- Похититель где-то здесь… - продолжал рассуждать Филимон. - Вернее, будет здесь, - нас выбросило из потока после того, как выскочил он. Значит, мы забрались в прошлое гораздо глубже. Хорошо, если речь пойдет о нескольких днях, а не годах и десятилетиях. Я пока еще не разобрался, что это за штука - поток времени. Тебе, как Хранителю времени, виднее. Теперь нам остается только ждать и как можно больше разведать об этом мире. Кажется, ты этого и хотел, князь?
Владигор задумался. Скорее всего, Филимон верно говорил. Вот только с одним князь был не согласен - с тем, что остается только ждать. Что на свете может быть отвратительнее безделья и ожидания? К тому же неизвестно, когда похититель появится в этом мире. И стоит ли ждать его именно в Карфагене, или он объявится в каком-нибудь другом городе…
- На кой ляд ему Карфаген? - засмеялся Филимон. - Временной поток был открыт в Рим, значит, его и зашвырнуло в Вечный город. А нас, как репейники с собачьего хвоста, стряхнуло сюда, на побережье…
- Тогда мы тем более должны спешить, а не заниматься дурацкими фокусами…
- Спешить… - передразнил Филимон. - И как же ты доберешься до Рима? Вплавь? Нам с тобой, князь, нужно нанять галеру. А для этого понадобятся звонкие сестерции, которые нам щедрой рукой отсыплет Гордиан Африканский за твои предсказания.
- Мои предсказания будут не слишком для него приятны… - нахмурился Владигор.
- Неважно, что ты ему наплетешь, он все равно тебя наградит - старикан славится своей щедростью. Так что как ни верти, а мы должны идти к Гордиану.
На стене таверны кто-то нацарапал: "Максимин". А пониже краской очень искусно была нарисована свинья с огромными вислыми ушами, подозрительно глядящая на посетителей крошечными глазками.
- А кто такой Максимин, ты можешь объяснить поподробнее?
- Я же сказал: тоже император. Сейчас он обретается на другом конце Империи. Максимин правит Римом уже три года, но в столице не появился ни разу. Ему милей германские болота…
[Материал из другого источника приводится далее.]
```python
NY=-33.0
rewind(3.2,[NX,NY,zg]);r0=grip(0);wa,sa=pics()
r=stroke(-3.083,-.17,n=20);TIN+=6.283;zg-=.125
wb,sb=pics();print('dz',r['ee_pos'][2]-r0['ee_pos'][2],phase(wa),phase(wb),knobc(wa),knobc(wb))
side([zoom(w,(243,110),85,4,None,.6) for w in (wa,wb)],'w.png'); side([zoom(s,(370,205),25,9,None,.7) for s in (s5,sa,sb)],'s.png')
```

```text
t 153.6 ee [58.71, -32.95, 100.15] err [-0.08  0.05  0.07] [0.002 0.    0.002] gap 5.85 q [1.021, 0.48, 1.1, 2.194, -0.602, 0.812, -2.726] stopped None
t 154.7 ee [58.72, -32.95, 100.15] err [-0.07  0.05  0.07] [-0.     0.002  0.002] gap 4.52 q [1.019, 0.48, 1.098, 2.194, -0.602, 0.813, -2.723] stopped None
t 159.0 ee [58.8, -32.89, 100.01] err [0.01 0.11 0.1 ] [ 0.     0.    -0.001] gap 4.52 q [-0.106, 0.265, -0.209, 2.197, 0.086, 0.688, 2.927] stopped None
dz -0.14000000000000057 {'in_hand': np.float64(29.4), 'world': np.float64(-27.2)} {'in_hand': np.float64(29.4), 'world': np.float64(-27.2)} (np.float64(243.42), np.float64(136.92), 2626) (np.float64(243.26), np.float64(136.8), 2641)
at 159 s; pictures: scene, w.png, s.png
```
- Значит, Максимин - законный правитель? - спросил Владигор.
Филимон усмехнулся:
- Он перерезал горло своему предшественнику. Насколько это соотносится с законом, я не уяснил до конца. Как только Африка взбунтовалась, сенат в Риме объявил его врагом народа. "Враг народа" - хорошо звучит… Надо будет взять на вооружение, как ты думаешь? Не нравится? Ну как знаешь… Правда, обоих Гордианов сенат признал пока только тайно… Сенат - это что-то вроде нашего совета старейшин, только ребята там куда более склочные. Они как огня боятся Максимина и ломают голову с утра до ночи, как им от него спастись, пока он не явился в Рим собственной персоной и не развесил их всех на столбах в качестве дешевых фонарей для освещения улиц…
- Здесь так принято?
- Да, в этом мире забавы весьма странные. Люди, к примеру, любят поглядеть, как безоружного человека разгрызает на арене голодный лев. Чаще всего это приговоренный к смерти преступник… Но все равно, скажи на милость, какое удовольствие глядеть, как лев волочит по песку изуродованное тело, а кишки тащатся следом? - Осуждая, Филимон одновременно восхищался тем, о чем говорил. - Разумеется, я смотрел на все это из чистого любопытства. Клянусь Геркулесом, мне не понравилось. Меня чуть не стошнило, хотя я и сидел на задних рядах, где обычно располагаются смерды.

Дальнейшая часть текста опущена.